Si le contrat est accepté, son entrée en vigueur doit
être conditionnelle à sa ratification par un référendum,
organisé sous surveillance des Nations Unies dans le pays administré.
Il peut être prévu que 50, 55, 60, 66 % de la population devra
être d'accord pour que l'entente soit ratifiée.
Suite à ce référendum et à la signature
formelle de l'entente de partenariat intégral, le pays administrateur,
à la date fixée, prend totalement charge du pays à
administrer. Il y débarque avec ses troupes, sa police, ses administrateurs.
Le déroulement du partenariat
Le pays administrateur débarque avec armes et bagages. Surtout,
avec ses experts qui viendront occuper tous les postes clefs de l'administration.
Le problème du pays africain n'est pas, en effet, que le Ministre
africain formé en Sorbonne soit moins doué que son homologue
européen ; il l'est souvent davantage ! Le problème est
que l'impact de ses idées et de ses directives ne va pas beaucoup
plus loin que la porte de son cabinet.
L'infrastructure de cadres intermédiaires et de professionnels
qualifiés qui permet que l'État soit une véritable
machine à administrer et à contrôler n'existe pas dans
les pays sous-développés. La masse de ceux qui prétendent
en être aujourd'hui les rouages de la secrétaire qui
tape les lettres au surveillant de chantier dans la brousse - n'ont ni
la compétence ni surtout la motivation pour remplir cette fonction.
Une gouvernance venant de l'extérieur ne peut être efficace
qui si elle s'appuie sur une structure administrative elle-même importée.
Importée complète, sans même un hiatus où pourrait
naître et grandir le désordre et la corruption. Le pays administrateur
arrive avec toutes les ressources requises. Les lois du pays administrateur,
sauf quelques exceptions dont on a pu convenir, se substituent aussi entièrement
aux lois du pays administré, lesquelles pour la durée de l'entente
n'ont plus valeur juridique.
Les frontières sont totalement ouvertes, dans les deux sens,
au commerce entre le pays administrateurs et le pays administré.
Dans toute la mesure du possible, le pays administrateur verra à
ce que le pays administré puisse jouir des mêmes avantages
d'import-export dont jouit le pays administrateur dans toutes ses ententes
commerciales avec des tiers.
Si ses partenaires ne sont pas d'accord pour cette extension, dans ce
domaine et dans ce domaine seulement, les produits du pays administré
seront soumis à des conditions différentes, mais le pays administrateur
fera les ajustements nécessaires à sa politique économique
afin que ces empêchements soient supprimés le plus rapidement
possible, ou il en dédommagera le pays administré.
Le gouvernement en place dans le pays administré, au moment de
la signature de l'entente de partenariat intégral, devient un conseil
consultatif ; tous ceux qui font partie du gouvernement font partie du nouveau
conseil consultatif et reçoivent des avantages salariaux et autres
significativement augmentés, pour les compenser du manque à
gagner qu'ils pourraient subir du fait qu'ils ne gouvernent plus le pays
administré.
Il n'y a pas à être mesquin sur ce point, car il n'y a
pas de conditions si onéreuses qu'elle ne le soient moins que ce
que la corruption aurait coûté. Toutes conditions qui sont
transparentes sont acceptables et, ne l'oublions pas, seront ratifiées
par référendum populaire.
Toutes les instances locales sont également transformées
en conseils consultatifs, chacune sur le territoire et dans les domaines
que recouvrait sa compétence avant l'arrivée de l'État
administrateur. En parallèle à ces conseils consultatifs qui
sont déjà en place, se créeront d'autres conseils consultatifs
sectoriels, à la convenance l'État administrateur, qui permettront
à ce dernier selon les besoins de prendre le pouls de la population.
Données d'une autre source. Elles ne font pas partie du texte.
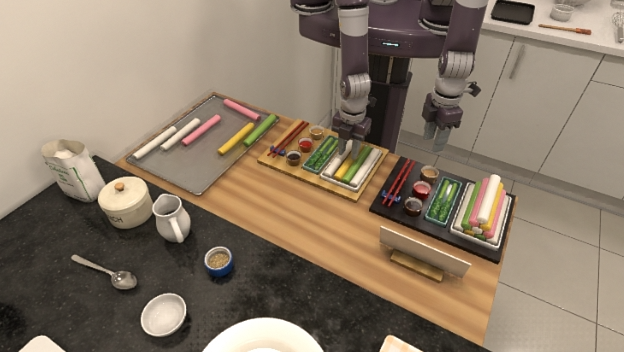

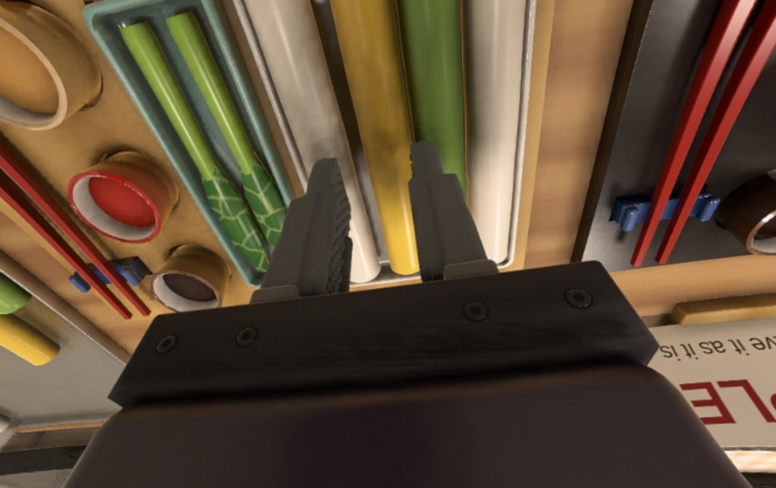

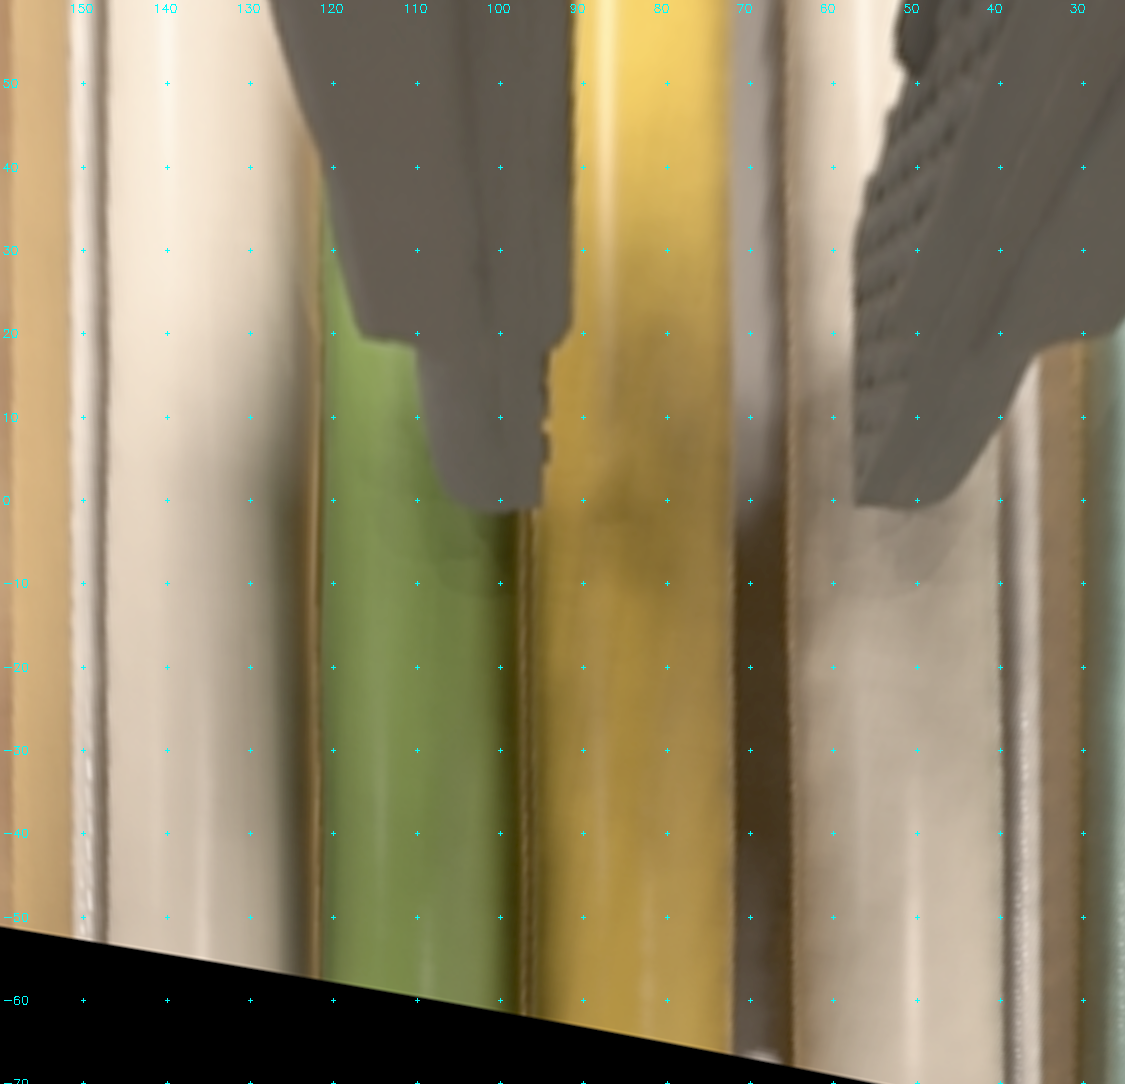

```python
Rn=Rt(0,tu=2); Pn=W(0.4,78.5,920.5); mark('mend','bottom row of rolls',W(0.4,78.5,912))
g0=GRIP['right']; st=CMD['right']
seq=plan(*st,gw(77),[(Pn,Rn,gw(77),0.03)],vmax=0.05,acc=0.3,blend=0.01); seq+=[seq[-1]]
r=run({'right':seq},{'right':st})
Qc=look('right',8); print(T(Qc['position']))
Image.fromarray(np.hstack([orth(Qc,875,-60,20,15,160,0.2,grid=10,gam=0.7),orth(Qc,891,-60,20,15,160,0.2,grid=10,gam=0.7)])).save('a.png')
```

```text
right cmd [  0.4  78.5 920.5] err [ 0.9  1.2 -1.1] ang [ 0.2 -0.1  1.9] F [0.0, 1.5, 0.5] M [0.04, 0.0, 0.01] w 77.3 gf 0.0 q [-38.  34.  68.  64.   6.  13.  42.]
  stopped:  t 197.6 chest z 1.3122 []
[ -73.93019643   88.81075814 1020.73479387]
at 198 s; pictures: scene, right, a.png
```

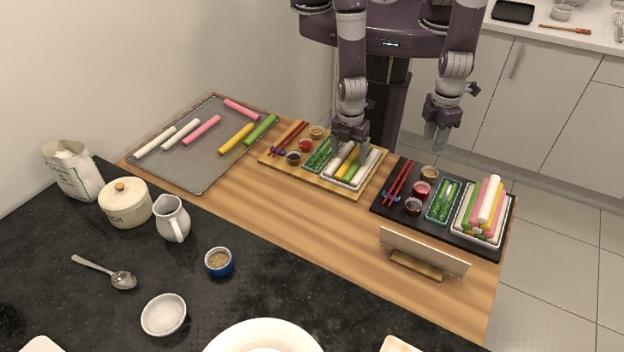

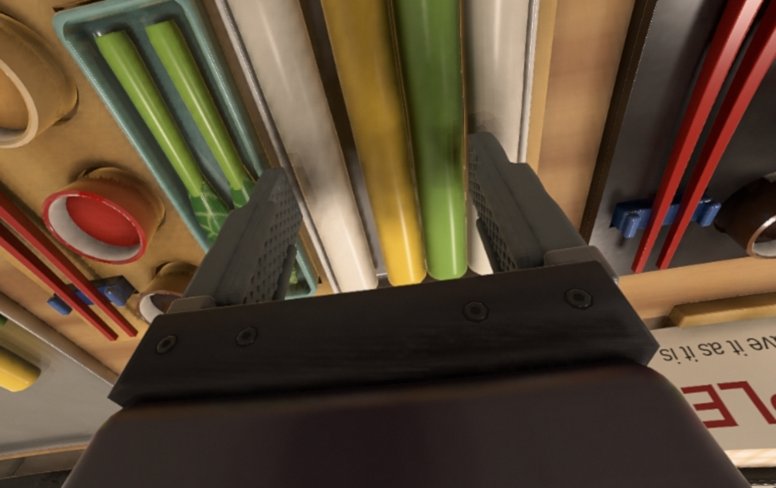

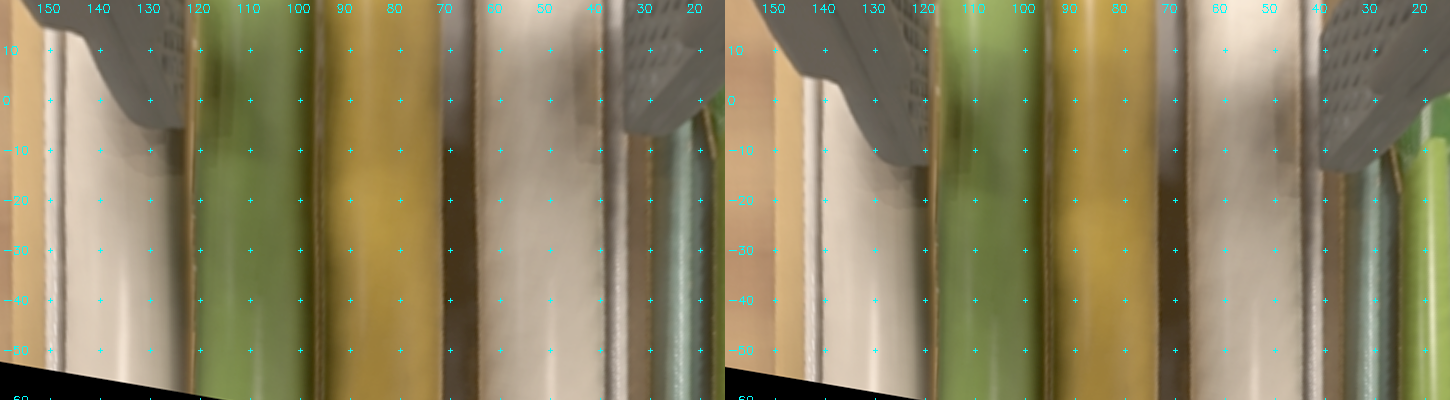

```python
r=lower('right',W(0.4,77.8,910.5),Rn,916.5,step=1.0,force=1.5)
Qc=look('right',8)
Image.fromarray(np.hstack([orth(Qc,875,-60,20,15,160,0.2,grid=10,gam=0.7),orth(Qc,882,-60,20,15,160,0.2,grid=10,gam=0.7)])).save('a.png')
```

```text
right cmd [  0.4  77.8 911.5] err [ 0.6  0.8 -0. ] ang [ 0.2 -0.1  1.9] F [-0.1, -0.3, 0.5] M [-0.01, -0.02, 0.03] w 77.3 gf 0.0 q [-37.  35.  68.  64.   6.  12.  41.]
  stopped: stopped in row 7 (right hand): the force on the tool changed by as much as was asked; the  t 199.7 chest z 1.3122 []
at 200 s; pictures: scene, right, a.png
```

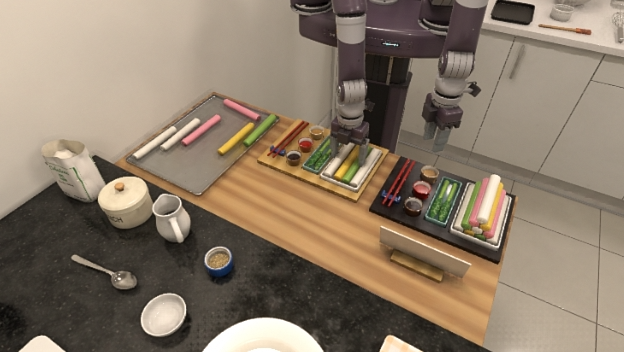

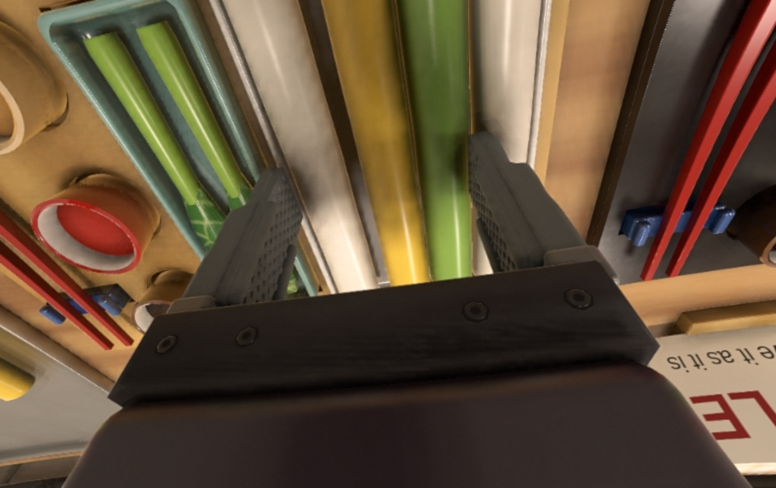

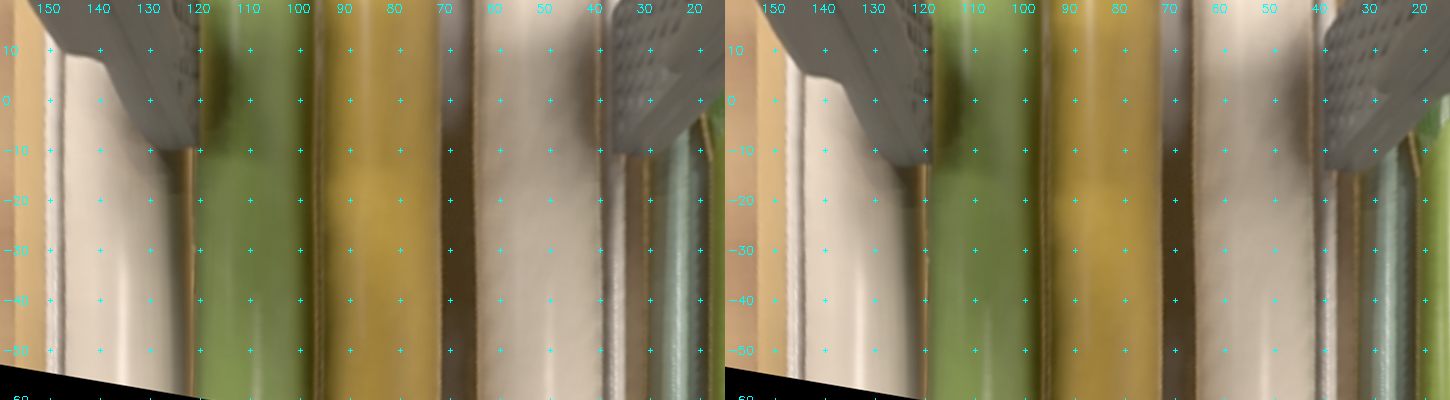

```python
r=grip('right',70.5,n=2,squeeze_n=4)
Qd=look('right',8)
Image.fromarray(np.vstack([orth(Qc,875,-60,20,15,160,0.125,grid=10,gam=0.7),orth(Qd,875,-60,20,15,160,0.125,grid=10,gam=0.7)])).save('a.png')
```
L'État administrateur, par exemple, a tout intérêt
à consulter les professeurs sur l'évolution de l'éducation,
les professionnels de la santé sur l'évolution de la médecine,
les commerçants sur l'ensemble du développement économique,
de même, bien sûr, que les structures syndicales en place qui
seront maintenues et consultées sur les conditions de travail.
Aucune de ces structures consultatives, toutefois, ne doit avoir quelque
pouvoir de décision, ni être autorisée à utiliser
quelques moyens de pression que ce soit pour influer sur la politique de
l'État administrateur. Il serait inadmissible que ces structures
consultatives s'arrogent le droit de discuter a posteriori les conditions
de partenariat auquel l'État administré à initialement
consenti et auxquelles le peuple a donné son aval par référendum.
Il serait impensable, par exemple, que l'organisation représentative
des travailleurs vienne discuter l'évolution de la structure des
salaires et s'immiscer donc dans la politique de redistribution de la richesse,
puisqu'une telle politique de redistribution parfaitement transparente aura
été insérée dans l'accord initial. Si on parle
d'une augmentation de 10 % du niveau de vie par année, il faut penser
à une augmentation des salaires qui soit compatible avec cet objectif,
mais ceci n'exclut pas que certains salaires soient augmentés plus
que d'autres.
Il est possible que les salaires les plus bas soient augmentés
davantage, par exemple, et que les salaires plus élevés ne
le soient que dans une moindre mesure. Ces différences sont justifiées.
Elles devront, cependant, se situer à l'intérieur de la fourchette
qui pourra avoir été défini dans le contrat initial
qui aura été conclu et ratifié par référendum.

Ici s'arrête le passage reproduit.